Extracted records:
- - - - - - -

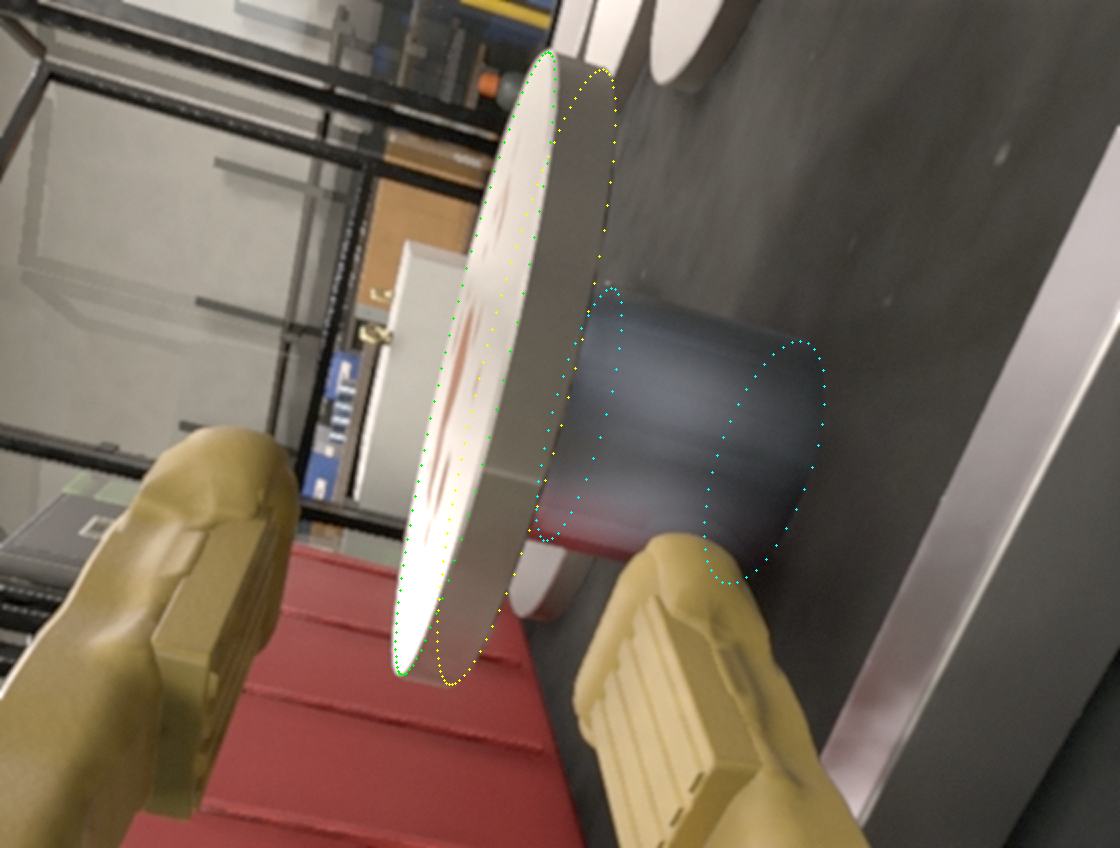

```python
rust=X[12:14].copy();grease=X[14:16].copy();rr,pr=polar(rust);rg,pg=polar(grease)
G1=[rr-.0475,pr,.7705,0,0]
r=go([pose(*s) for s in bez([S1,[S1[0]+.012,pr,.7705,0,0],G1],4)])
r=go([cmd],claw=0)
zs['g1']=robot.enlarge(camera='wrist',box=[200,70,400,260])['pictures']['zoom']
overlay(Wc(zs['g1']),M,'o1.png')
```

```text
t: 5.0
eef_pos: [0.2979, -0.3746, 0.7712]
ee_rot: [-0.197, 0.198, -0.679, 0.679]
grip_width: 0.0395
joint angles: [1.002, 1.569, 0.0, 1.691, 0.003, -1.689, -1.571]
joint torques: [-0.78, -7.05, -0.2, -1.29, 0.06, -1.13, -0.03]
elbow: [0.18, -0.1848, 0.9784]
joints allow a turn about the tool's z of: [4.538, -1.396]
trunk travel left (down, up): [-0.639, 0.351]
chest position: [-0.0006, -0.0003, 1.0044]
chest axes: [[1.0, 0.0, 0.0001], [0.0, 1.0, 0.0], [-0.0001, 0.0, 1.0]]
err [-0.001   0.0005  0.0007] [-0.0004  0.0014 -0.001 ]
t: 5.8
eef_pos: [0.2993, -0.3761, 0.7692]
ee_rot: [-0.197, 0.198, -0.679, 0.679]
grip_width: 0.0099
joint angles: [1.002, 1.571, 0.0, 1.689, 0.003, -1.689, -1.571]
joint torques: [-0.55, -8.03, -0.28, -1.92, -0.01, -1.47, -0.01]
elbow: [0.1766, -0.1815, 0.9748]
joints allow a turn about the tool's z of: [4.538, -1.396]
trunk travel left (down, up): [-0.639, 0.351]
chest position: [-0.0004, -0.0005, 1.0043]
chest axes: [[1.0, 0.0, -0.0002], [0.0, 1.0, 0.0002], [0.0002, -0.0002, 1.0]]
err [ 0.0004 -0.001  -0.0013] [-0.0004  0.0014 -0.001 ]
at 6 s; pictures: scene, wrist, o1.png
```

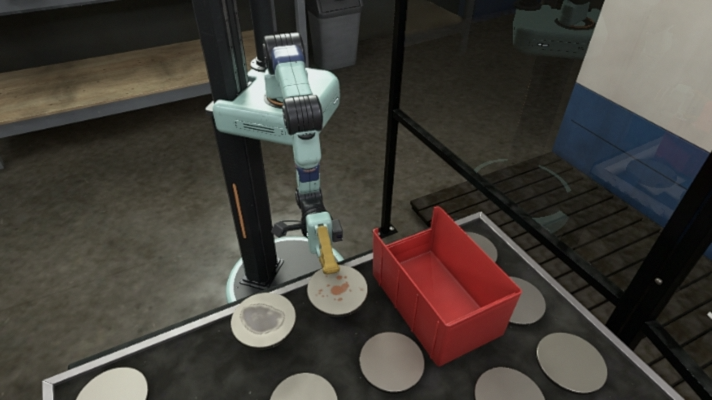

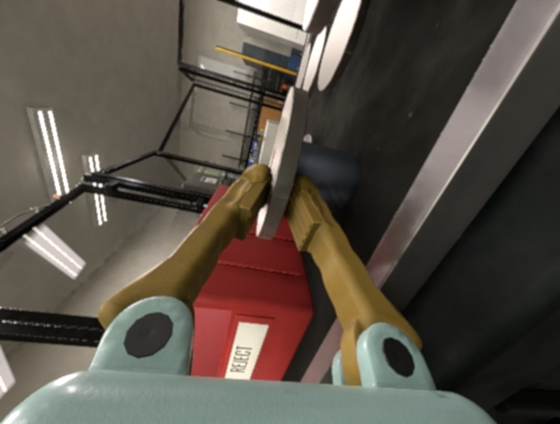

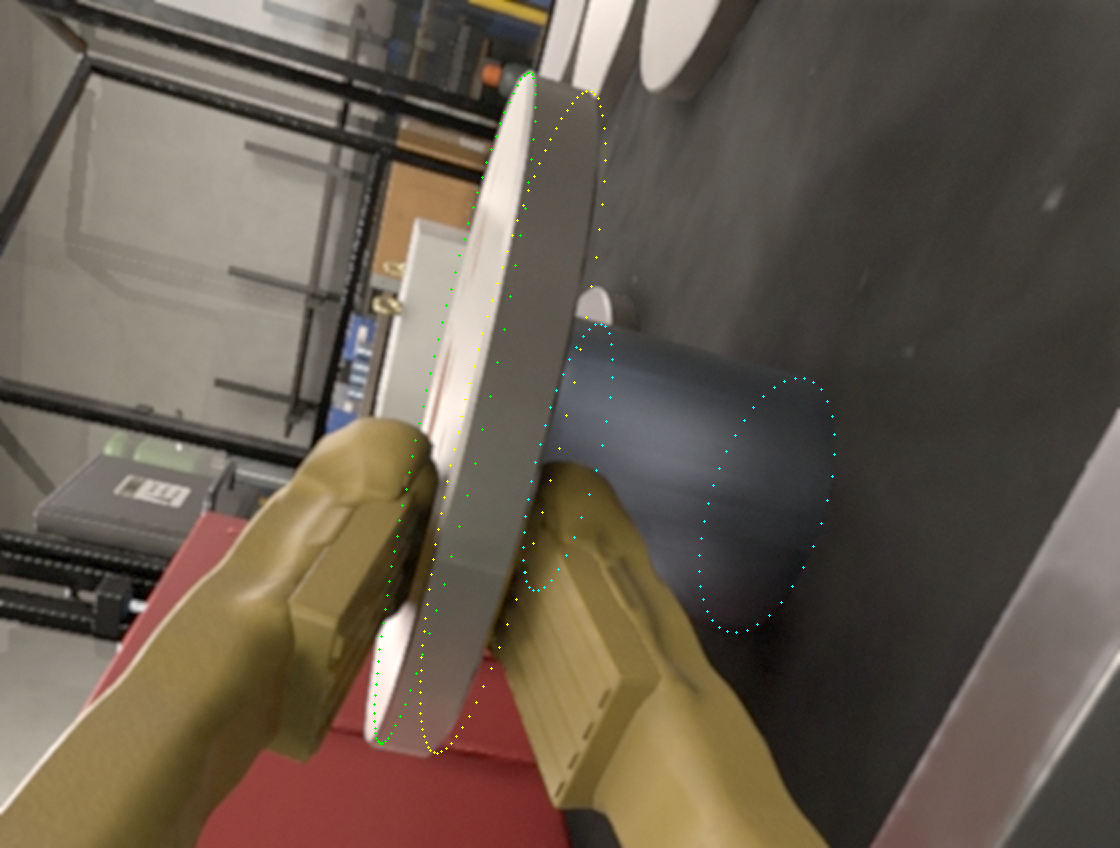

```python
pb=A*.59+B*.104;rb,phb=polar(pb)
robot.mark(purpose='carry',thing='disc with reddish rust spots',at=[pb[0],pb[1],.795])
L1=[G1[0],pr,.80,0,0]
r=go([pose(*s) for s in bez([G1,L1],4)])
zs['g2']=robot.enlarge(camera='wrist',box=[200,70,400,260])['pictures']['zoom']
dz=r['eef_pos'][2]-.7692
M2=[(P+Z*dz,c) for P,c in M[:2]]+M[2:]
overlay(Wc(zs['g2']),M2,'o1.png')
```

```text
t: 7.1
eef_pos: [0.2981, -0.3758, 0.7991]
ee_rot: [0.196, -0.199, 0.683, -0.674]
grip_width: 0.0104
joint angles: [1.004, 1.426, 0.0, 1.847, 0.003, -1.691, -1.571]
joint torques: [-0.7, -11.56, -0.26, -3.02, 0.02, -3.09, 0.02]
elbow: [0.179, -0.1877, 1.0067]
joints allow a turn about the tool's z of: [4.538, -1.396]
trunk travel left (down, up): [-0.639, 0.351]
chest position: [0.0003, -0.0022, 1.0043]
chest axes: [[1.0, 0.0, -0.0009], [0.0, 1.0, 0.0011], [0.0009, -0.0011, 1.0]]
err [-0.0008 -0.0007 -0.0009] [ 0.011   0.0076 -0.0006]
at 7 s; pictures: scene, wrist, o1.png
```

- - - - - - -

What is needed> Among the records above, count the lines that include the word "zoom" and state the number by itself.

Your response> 2